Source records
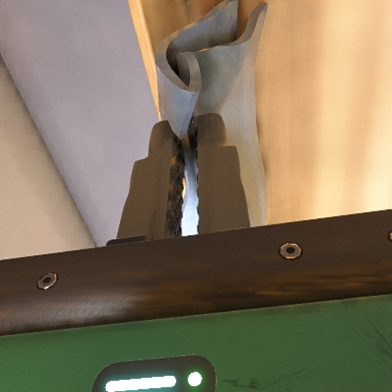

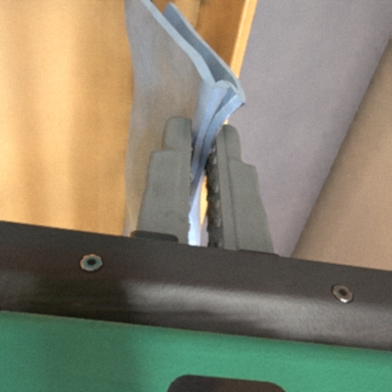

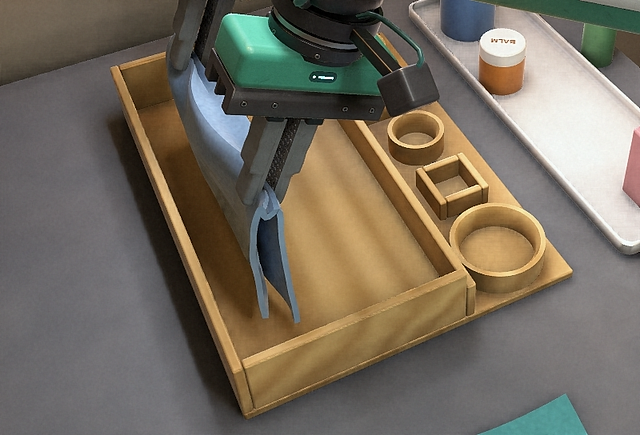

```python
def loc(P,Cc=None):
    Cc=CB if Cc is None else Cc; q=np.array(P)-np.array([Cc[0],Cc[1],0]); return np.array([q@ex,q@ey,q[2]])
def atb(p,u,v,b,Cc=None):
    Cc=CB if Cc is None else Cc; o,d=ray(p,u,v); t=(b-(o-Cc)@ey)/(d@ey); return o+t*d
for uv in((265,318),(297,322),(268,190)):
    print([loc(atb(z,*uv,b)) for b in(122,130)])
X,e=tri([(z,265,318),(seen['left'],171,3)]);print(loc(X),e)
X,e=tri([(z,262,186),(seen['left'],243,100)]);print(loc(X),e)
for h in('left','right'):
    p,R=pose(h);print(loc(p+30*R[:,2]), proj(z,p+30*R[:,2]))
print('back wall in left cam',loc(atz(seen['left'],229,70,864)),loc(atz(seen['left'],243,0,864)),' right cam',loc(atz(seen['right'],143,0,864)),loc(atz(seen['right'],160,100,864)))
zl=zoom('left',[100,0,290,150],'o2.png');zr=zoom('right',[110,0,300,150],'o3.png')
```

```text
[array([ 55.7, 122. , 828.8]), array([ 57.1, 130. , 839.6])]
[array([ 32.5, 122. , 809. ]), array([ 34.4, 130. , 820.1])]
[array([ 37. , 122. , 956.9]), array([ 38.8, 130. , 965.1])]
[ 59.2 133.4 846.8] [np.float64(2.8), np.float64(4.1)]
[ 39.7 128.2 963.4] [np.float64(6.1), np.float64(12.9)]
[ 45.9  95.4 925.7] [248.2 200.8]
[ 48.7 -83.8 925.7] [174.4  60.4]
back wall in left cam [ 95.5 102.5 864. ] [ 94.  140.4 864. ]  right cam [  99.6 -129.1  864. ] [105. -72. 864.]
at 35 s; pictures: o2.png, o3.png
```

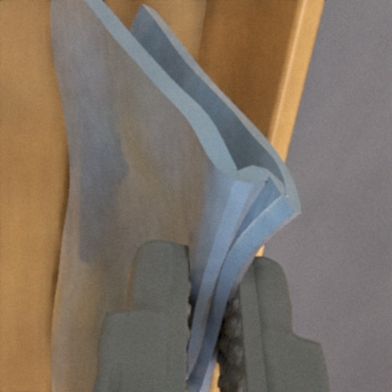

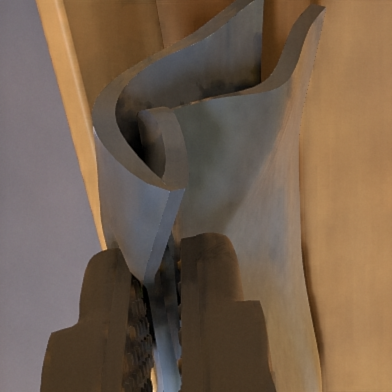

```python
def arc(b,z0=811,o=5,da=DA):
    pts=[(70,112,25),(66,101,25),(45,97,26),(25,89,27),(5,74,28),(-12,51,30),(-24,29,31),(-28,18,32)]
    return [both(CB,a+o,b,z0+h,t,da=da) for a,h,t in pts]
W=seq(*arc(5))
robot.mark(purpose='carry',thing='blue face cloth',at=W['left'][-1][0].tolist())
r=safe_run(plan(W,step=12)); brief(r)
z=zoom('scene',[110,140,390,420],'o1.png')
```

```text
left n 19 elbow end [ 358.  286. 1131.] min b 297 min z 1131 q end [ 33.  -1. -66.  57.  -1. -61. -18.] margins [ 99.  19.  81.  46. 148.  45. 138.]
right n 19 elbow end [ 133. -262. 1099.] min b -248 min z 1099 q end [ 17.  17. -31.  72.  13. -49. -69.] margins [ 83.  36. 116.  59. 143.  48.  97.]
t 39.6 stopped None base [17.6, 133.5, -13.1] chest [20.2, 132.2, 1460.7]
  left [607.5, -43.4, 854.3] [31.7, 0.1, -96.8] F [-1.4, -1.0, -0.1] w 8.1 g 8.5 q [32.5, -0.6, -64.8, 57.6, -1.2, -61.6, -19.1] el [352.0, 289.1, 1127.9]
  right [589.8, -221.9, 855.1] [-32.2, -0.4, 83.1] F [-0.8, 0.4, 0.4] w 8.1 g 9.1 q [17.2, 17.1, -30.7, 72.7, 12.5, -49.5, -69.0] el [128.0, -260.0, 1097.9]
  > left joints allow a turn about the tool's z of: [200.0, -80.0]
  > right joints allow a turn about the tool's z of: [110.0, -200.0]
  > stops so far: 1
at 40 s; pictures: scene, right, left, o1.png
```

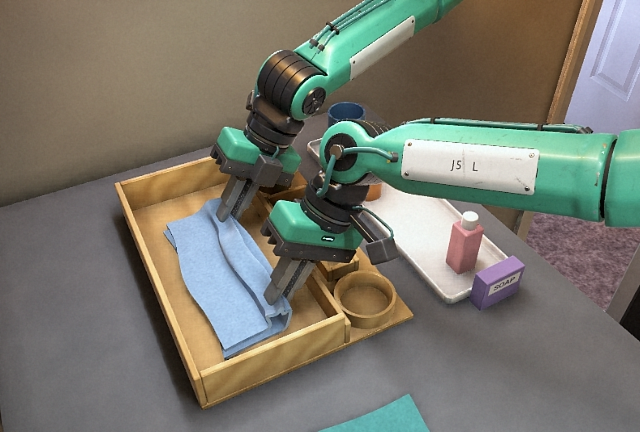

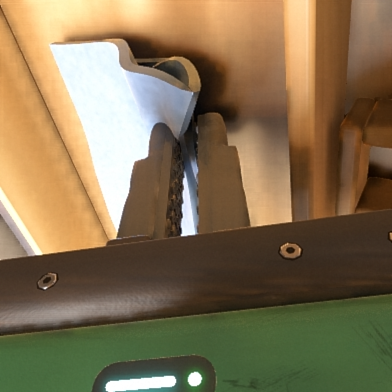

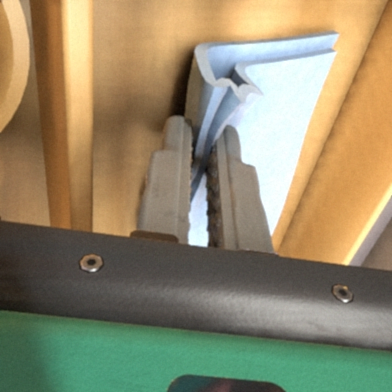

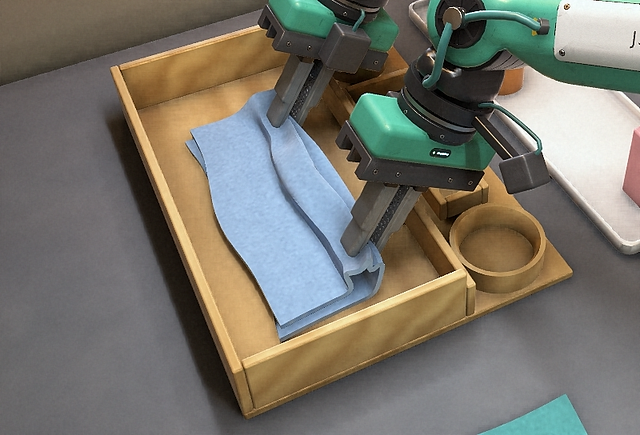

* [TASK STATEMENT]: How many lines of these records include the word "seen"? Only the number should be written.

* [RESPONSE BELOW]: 3